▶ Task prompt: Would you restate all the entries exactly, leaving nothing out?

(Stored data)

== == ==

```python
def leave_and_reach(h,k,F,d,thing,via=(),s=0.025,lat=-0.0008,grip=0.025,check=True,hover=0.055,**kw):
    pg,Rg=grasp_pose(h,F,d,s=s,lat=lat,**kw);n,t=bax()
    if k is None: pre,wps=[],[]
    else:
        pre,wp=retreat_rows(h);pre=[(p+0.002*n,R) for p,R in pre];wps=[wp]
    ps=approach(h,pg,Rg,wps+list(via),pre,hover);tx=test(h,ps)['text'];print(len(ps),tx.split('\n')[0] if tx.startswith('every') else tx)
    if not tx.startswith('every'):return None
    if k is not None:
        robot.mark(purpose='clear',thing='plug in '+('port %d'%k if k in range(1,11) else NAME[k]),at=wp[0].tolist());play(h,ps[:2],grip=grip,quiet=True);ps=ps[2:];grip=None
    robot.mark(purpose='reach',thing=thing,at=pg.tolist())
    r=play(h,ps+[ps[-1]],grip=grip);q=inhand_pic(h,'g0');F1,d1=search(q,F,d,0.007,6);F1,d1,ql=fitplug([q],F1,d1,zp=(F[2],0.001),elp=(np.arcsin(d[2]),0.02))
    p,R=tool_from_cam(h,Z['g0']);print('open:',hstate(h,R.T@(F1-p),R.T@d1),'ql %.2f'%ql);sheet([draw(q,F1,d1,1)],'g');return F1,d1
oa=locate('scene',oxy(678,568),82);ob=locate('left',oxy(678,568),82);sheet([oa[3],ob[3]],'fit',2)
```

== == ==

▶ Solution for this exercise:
```python
def leave_and_reach(h,k,F,d,thing,via=(),s=0.025,lat=-0.0008,grip=0.025,check=True,hover=0.055,**kw):
    pg,Rg=grasp_pose(h,F,d,s=s,lat=lat,**kw);n,t=bax()
    if k is None: pre,wps=[],[]
    else:
        pre,wp=retreat_rows(h);pre=[(p+0.002*n,R) for p,R in pre];wps=[wp]
    ps=approach(h,pg,Rg,wps+list(via),pre,hover);tx=test(h,ps)['text'];print(len(ps),tx.split('\n')[0] if tx.startswith('every') else tx)
    if not tx.startswith('every'):return None
    if k is not None:
        robot.mark(purpose='clear',thing='plug in '+('port %d'%k if k in range(1,11) else NAME[k]),at=wp[0].tolist());play(h,ps[:2],grip=grip,quiet=True);ps=ps[2:];grip=None
    robot.mark(purpose='reach',thing=thing,at=pg.tolist())
    r=play(h,ps+[ps[-1]],grip=grip);q=inhand_pic(h,'g0');F1,d1=search(q,F,d,0.007,6);F1,d1,ql=fitplug([q],F1,d1,zp=(F[2],0.001),elp=(np.arcsin(d[2]),0.02))
    p,R=tool_from_cam(h,Z['g0']);print('open:',hstate(h,R.T@(F1-p),R.T@d1),'ql %.2f'%ql);sheet([draw(q,F1,d1,1)],'g');return F1,d1
oa=locate('scene',oxy(678,568),82);ob=locate('left',oxy(678,568),82);sheet([oa[3],ob[3]],'fit',2)
```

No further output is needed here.